Renewed, Day 19, Moving Forward

I am so glad that I’ve had these past few weeks of Christmas and all of the busy-ness that goes with the December seasonal activities. I had made it half-way through this day’s devotional and just wasn’t at the place to be able to process and write about it until now. We had been presented with fresh offenses and had to take the time to work through the initial dismay, pain, and frustration. It was a current lesson that I was struggling to get through.

My perfectionistic nature that frequently comes out to play, is often conflicted with wanting to be an expert on things and yet still very much learning the ropes. Do I have anything to teach anyone? Maybe or maybe-not, but I do have a voice. I know a silent majority of people who refuse to talk about how they feel or what they think about the tough things they go through. They withdraw and only portray the positive. In my depressed or anxious states, that leaves me feeling guilty, ashamed, and so ‘less-than-enough’. Either they have layered up enough that those negative feelings/thoughts are not going to ever get out, or they haveĀ  learned a secret that I am forever chasing. I wish that I could catch up to that secret and swallow it deep inside my soul. Would it fill the cavern for happiness and contentment? I have too many voices that drown out my own. Too many that talk all at once. Where is the truth?
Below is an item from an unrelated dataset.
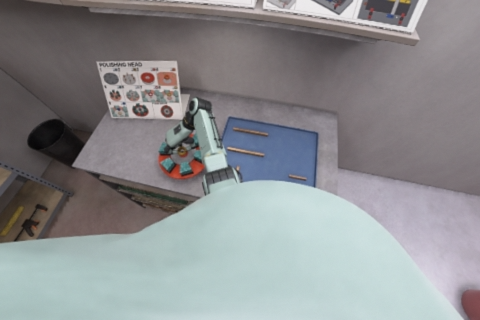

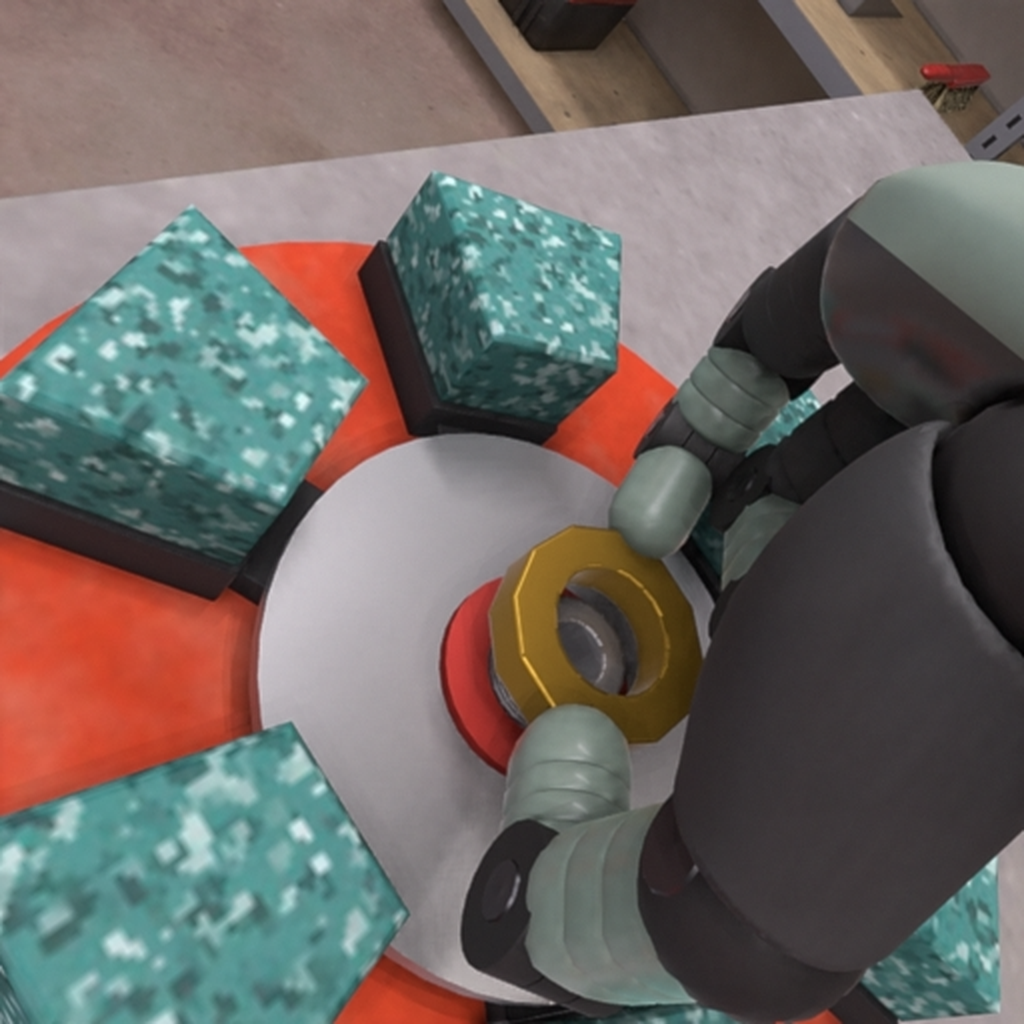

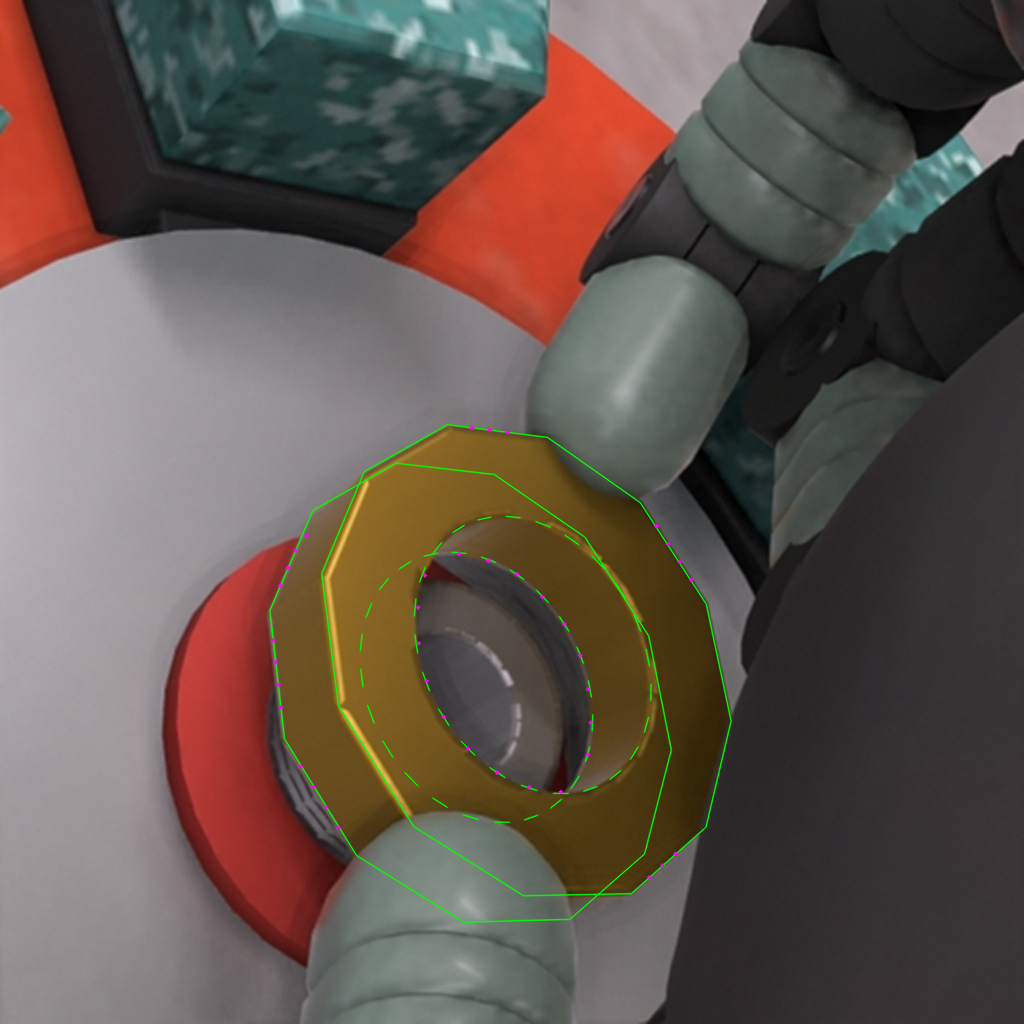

I fall back on what God spoke to my tender, 18 year old heart, “…commit your ways to Me and I will lead you to unknown joy and love.” Stay close to God, obey Him, follow Him, and He will fill my heart with the soul-filling love and joy that I so desperately long for. He will be enough for my less-than-enough. On Him I can depend.

In these days with struggling to forgive those who deliberately betray, hurt, attempt to punish and drive us away, I trust that He has called us to be here, and He will daily sustain us.

Where did the Angel of the Lord go when travelling with the Israelites? When they stopped to make camp, did the Angel disappear or did he stay alert on the edges of camp to protect them? Did they ever get used to seeing the cloud of smoke, hovering over the tabernacle? Did they become so familiar with the Holy among them, that they took His presence for granted? Do I?

Angel of the Lord

Leah Powers encourages us to to ask God for the wisdom we need in navigating the rough waters of forgiveness, reconciliation, brokenness and boundaries. “The best thing for us to do in these situations is to ask, “Lord, what does this relationship need to look like now? What do my boundaries need to be with this person? How much access can I safely grant this person in my life?”

As we work through these difficult questions, remember that love and honor are free. Trust and respect are earned. There may be people in our lives whom we grant love and forgiveness and honor as God’s creation but can’t trust with our lives and hearts because they have demonstrated they cannot handle that responsibility.” (Renewed, pg 77)

My responsibility is to live at peace with all men, as best I can. Forging out a path through the deceit, darkness of heart and actions of those who struggle against me requires that I look to the Light. He will guide my way through this wilderness. He will protect me when I need to rest. He will deliver me. His holiness is both my shield and sustenance. May I not take His presence for granted.